This sometimes happens. Don't get discouraged. Often you'll need to try a couple different proof strategies before you find one that works. Back to the drawing board!

Here is what I suggest. To simplify your life, first pick a particular value of $k$: say, $k=1$, so your recurrence is $T(n) = 2 T(n-1) + 1$. Now, try writing out a table of the first 10 values of the recurrence, i.e., $T(1), $T(2), $T(3), \ldots$ Does that give you any clues or ideas about what you can say about $T(n)$? Do you spot a pattern?

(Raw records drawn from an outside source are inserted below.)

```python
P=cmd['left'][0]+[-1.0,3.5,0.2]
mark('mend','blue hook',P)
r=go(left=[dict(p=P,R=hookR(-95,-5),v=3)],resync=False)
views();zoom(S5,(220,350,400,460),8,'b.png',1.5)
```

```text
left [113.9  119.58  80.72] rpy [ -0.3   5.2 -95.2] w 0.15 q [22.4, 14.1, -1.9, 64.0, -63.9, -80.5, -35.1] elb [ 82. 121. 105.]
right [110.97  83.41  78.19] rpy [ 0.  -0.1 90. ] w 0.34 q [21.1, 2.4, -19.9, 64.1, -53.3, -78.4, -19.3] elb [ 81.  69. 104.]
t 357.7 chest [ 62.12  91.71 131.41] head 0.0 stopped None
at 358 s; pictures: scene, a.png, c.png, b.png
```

This is a common strategy: look at small examples to see if you can spot a pattern, hypothesize a relationship (e.g., your closed form), then formally prove the relationship using proof by induction. If you read in a textbook, they might only show you the last step (the proof by induction) with no hint of where they got the relationship from in the first place, but now that you're doing it yourself, you get to learn how to do it for real. Once you've proved by induction that $T(n)=...$ (your expression), it is easy to prove in one step that this is $O(2^n)$.

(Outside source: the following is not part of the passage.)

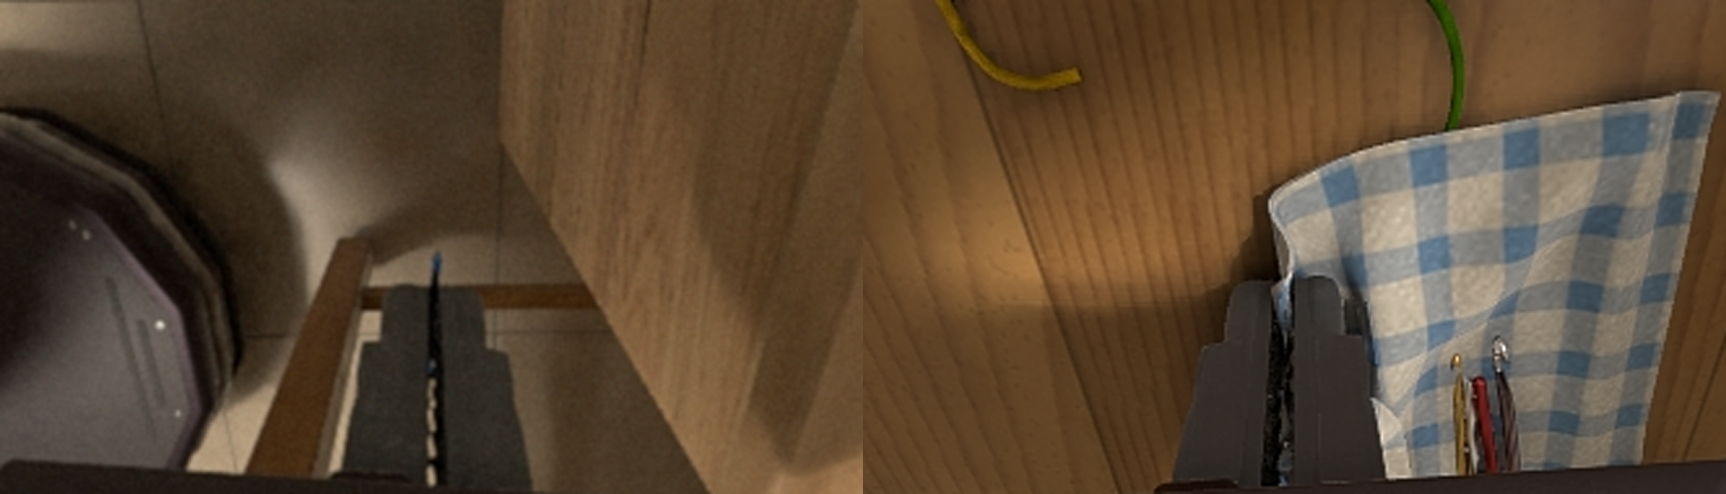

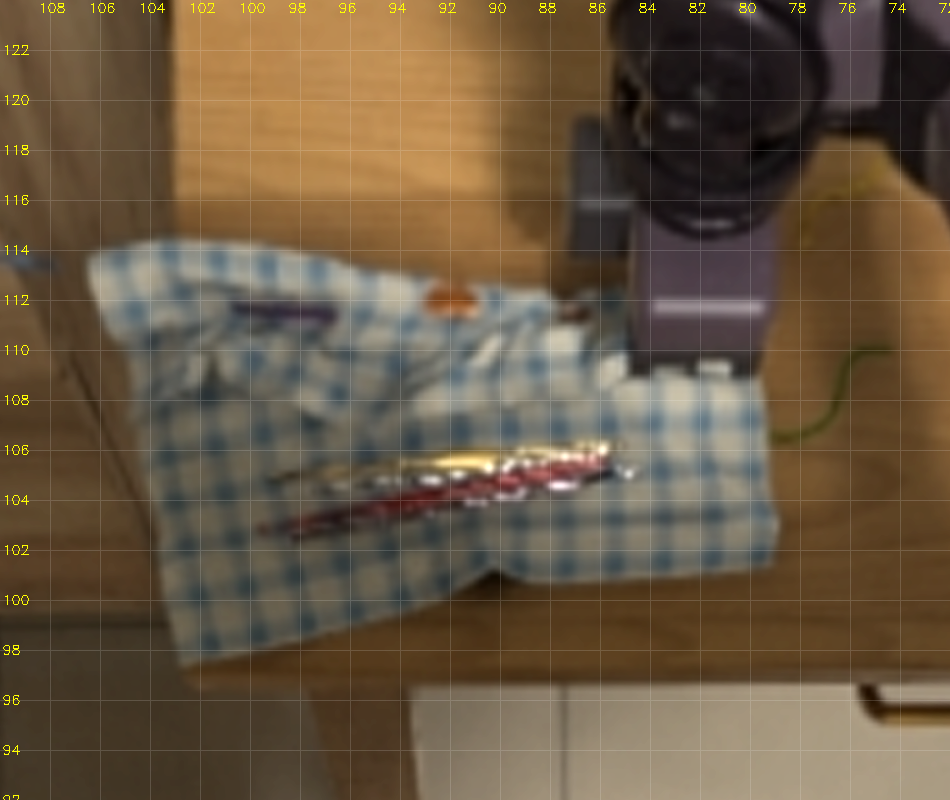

This is also an instance of a common pattern when using proof by induction. The hardest step in proof by induction is figuring out what to prove: figuring out what the inductive predicate is. In your case, instead of trying to prove $T(n) \le 2^n$, you will fare better by proving something more specific: proving that $T(n) = 2^{n-1} T(1) + (2^{n-1}-1)k$. This is sometimes known under the name "strengthening the invariant". Here the invariant that we are trying to prove is $T(n) = 2^{n-1} T(1) + (2^{n-1}-1)k$. This is a "stronger" statement than $T(n) \le 2^n$ (it is more specific, it gives us more information, it narrows down the possible values of $T(n)$ further). Counter-intuitively, in this case, proving something more specific actually turns out to be easy. Sometimes induction is surprising!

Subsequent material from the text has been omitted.